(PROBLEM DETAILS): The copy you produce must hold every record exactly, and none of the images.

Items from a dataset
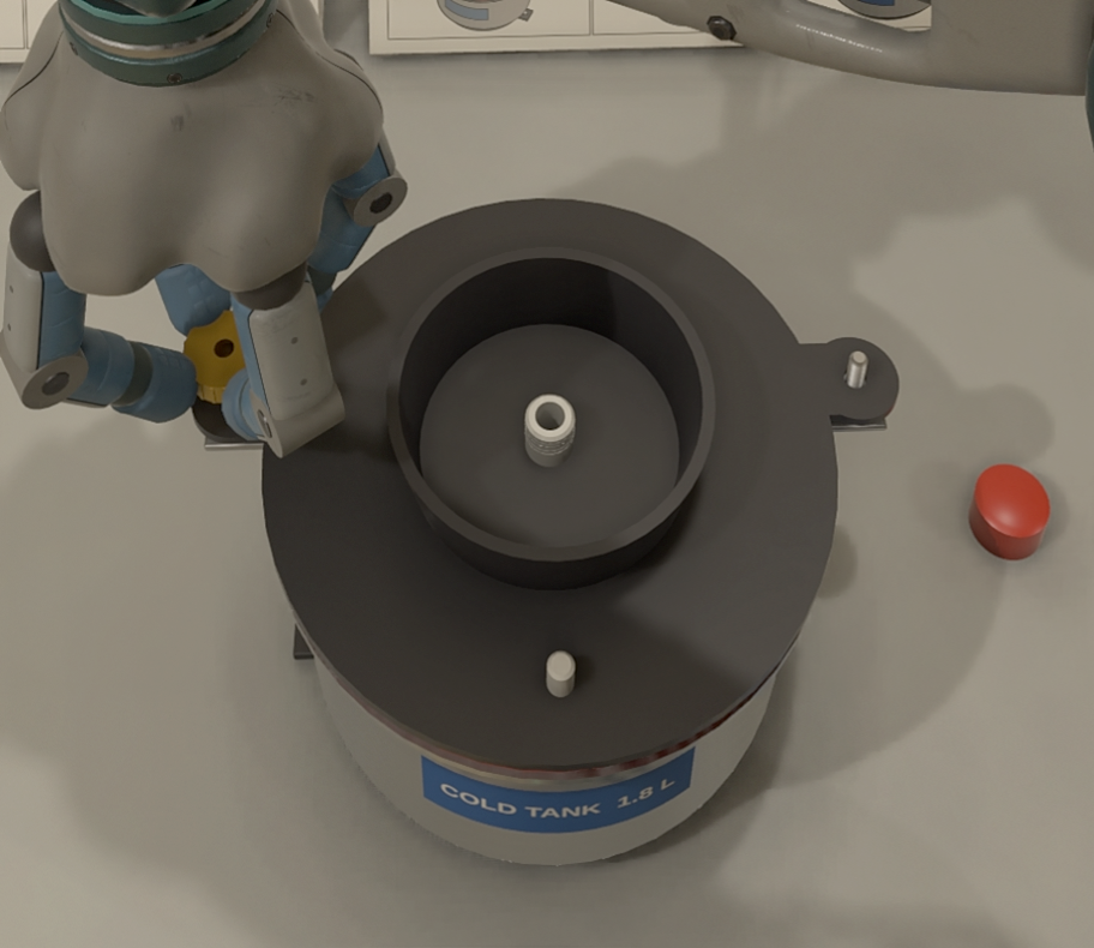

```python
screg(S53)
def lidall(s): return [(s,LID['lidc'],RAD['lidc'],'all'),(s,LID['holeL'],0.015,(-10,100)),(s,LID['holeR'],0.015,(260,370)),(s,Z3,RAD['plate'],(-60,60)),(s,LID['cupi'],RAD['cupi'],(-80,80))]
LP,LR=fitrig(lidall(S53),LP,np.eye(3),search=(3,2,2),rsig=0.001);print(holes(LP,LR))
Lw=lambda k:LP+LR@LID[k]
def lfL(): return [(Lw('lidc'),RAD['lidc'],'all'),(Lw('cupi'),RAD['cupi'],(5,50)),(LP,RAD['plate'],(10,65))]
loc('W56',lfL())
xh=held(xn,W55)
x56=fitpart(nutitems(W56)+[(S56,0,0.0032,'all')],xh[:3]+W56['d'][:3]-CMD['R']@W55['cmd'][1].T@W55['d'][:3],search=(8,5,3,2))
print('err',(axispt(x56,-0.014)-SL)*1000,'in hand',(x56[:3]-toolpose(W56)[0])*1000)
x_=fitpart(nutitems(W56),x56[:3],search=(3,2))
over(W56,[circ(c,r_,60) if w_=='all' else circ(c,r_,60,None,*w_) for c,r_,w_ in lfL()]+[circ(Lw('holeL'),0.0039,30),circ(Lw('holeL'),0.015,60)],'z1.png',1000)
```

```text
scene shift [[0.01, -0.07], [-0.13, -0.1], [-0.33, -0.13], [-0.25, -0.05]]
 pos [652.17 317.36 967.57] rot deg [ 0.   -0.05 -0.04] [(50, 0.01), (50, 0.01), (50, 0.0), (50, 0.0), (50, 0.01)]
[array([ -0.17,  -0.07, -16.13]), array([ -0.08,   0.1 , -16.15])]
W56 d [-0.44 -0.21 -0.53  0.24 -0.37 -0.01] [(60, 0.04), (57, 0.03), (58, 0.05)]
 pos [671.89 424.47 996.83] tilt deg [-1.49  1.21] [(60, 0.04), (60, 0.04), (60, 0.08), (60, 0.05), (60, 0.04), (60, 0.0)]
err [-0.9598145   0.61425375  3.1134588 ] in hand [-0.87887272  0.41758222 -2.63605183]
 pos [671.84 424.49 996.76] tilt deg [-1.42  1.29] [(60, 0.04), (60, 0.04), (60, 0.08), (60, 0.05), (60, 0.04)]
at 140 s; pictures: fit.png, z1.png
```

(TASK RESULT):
```python
screg(S53)
def lidall(s): return [(s,LID['lidc'],RAD['lidc'],'all'),(s,LID['holeL'],0.015,(-10,100)),(s,LID['holeR'],0.015,(260,370)),(s,Z3,RAD['plate'],(-60,60)),(s,LID['cupi'],RAD['cupi'],(-80,80))]
LP,LR=fitrig(lidall(S53),LP,np.eye(3),search=(3,2,2),rsig=0.001);print(holes(LP,LR))
Lw=lambda k:LP+LR@LID[k]
def lfL(): return [(Lw('lidc'),RAD['lidc'],'all'),(Lw('cupi'),RAD['cupi'],(5,50)),(LP,RAD['plate'],(10,65))]
loc('W56',lfL())
xh=held(xn,W55)
x56=fitpart(nutitems(W56)+[(S56,0,0.0032,'all')],xh[:3]+W56['d'][:3]-CMD['R']@W55['cmd'][1].T@W55['d'][:3],search=(8,5,3,2))
print('err',(axispt(x56,-0.014)-SL)*1000,'in hand',(x56[:3]-toolpose(W56)[0])*1000)
x_=fitpart(nutitems(W56),x56[:3],search=(3,2))
over(W56,[circ(c,r_,60) if w_=='all' else circ(c,r_,60,None,*w_) for c,r_,w_ in lfL()]+[circ(Lw('holeL'),0.0039,30),circ(Lw('holeL'),0.015,60)],'z1.png',1000)
```

```text
scene shift [[0.01, -0.07], [-0.13, -0.1], [-0.33, -0.13], [-0.25, -0.05]]
 pos [652.17 317.36 967.57] rot deg [ 0.   -0.05 -0.04] [(50, 0.01), (50, 0.01), (50, 0.0), (50, 0.0), (50, 0.01)]
[array([ -0.17,  -0.07, -16.13]), array([ -0.08,   0.1 , -16.15])]
W56 d [-0.44 -0.21 -0.53  0.24 -0.37 -0.01] [(60, 0.04), (57, 0.03), (58, 0.05)]
 pos [671.89 424.47 996.83] tilt deg [-1.49  1.21] [(60, 0.04), (60, 0.04), (60, 0.08), (60, 0.05), (60, 0.04), (60, 0.0)]
err [-0.9598145   0.61425375  3.1134588 ] in hand [-0.87887272  0.41758222 -2.63605183]
 pos [671.84 424.49 996.76] tilt deg [-1.42  1.29] [(60, 0.04), (60, 0.04), (60, 0.08), (60, 0.05), (60, 0.04)]
at 140 s; pictures: fit.png, z1.png
```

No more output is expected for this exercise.